Я оставила трех девятилетних мальчишек — Дейвида и соседских Гэса с Гари — одних на целый час, они и пустились во все тяжкие. Вот они стоят в одних трусах, измазанные с ног до головы черной грязью, которую развели с помощью шланга. Меня затапливает волна осознания, способная ослабить, откатившись, новую волну, которая вот-вот разобьется о берег. Прекрати, останови это Теперь, останови неправедный гейзер ярости, готовый сорваться с губ.«Во что вы играете?» — кричу я Дейвиду с заднего крыльца. «В ниггеров!» — отвечает он. Я выскакиваю во двор, в два прыжка оказываюсь рядом с ним, сбиваю его енотовую шапку, хватаю за светлые волосы и бью по лицу — раз, два, три. Так английские актеры изображают офицеров гестапо на допросе.
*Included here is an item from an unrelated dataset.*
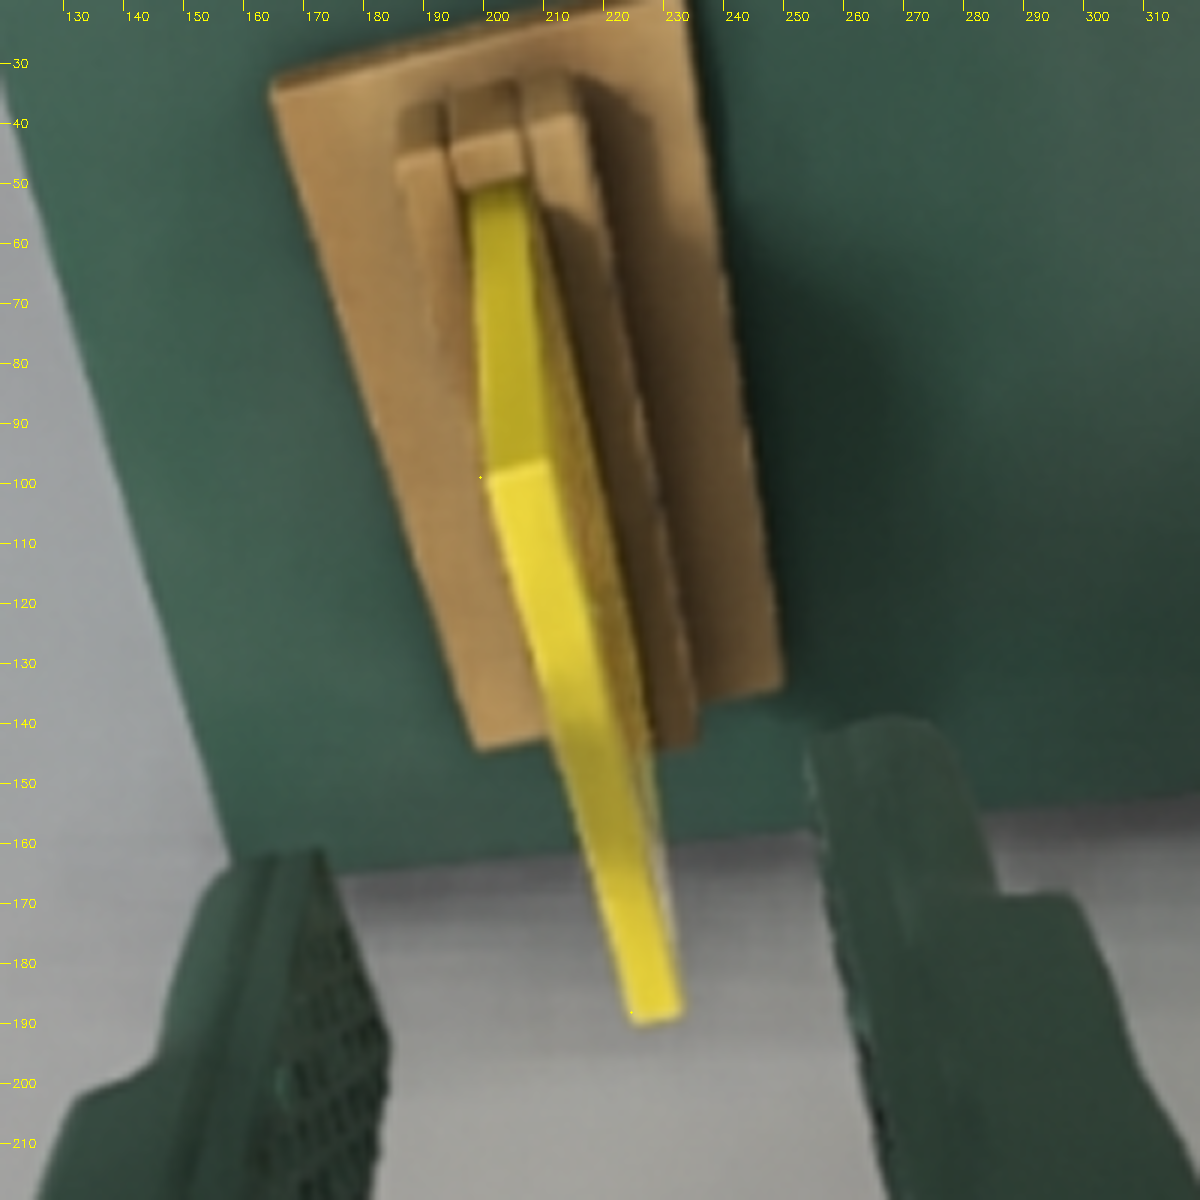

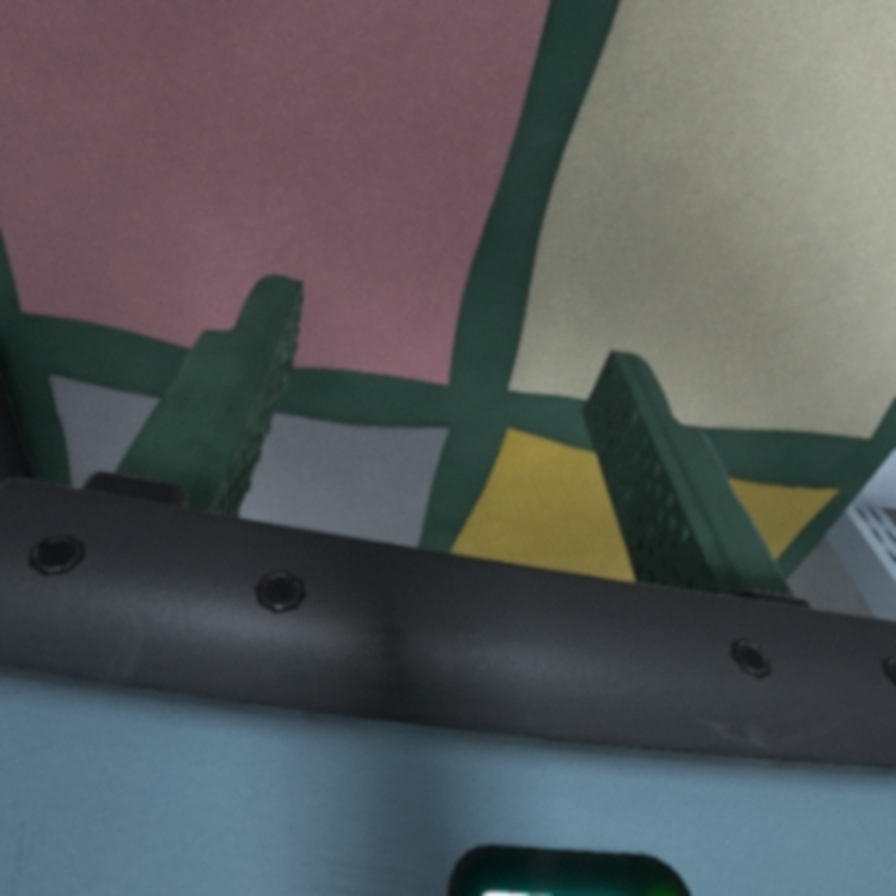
Он сказал это просто гак — я понимаю. Красное облако гнева примчалось с запретной планеты, где обитает моя утоленная похоть. Но уже слишком поздно: лица двух других мальчиков напоминают расистскую карикатуру на негров в шоке, а мой Дейвид уже мчится по заднему двору, по полисаднику, к дороге. Я выбегаю из-за угла как раз в тот момент, когда в него врезается крыло автомобиля. Скорость была небольшой, миль тридцать в час — в нашем сонном спальном районе мы все спим с соседями, — но у этих громоздких пожирателей бензина огромная масса, и мой мальчик, словно кукла, взлетает в воздух. «Чтобы ваши дети стали акробатами». Теперь я понимаю смысл еврейского проклятья. Прежде чем упасть на асфальт, его астральное тело делает полтора оборота в воздухе, и я понимаю, что он уже не мой, что вместо лица у него кровавое месиво. И вспоминаю фразу, которую часто кричала ему, когда он меня особенно донимал: «Иди, поиграй на дороге» — каждое слово врезается в меня, как удар кнута. Оказывается, причитать и рвать на себе одежду — рефлекторное действие. «Господи! Господи! Господи!» Я бегу к останкам мертвого мальчика на дороге, водитель выскакивает из машины и тоже падает на колени. «Господи! Господи! Господи!» Еврейка и гой стоят над маленьким искалеченным тельцем. Когда еще столько неверующих так громко взывали к Мессии?
«…Ты почувствуешь такое одиночество, что можно умереть». Металлические звуки окутали меня, и в одно мгновение из стройной, молодой, рыдающей от горя женщины я превращаюсь в толстую, кипящую от ярости старуху. Синее небо куда-то уплывает, поднимаются грязные стены, в дверях стоит Берни, возвещающий о возвращении в смерть, в вечное Тогда.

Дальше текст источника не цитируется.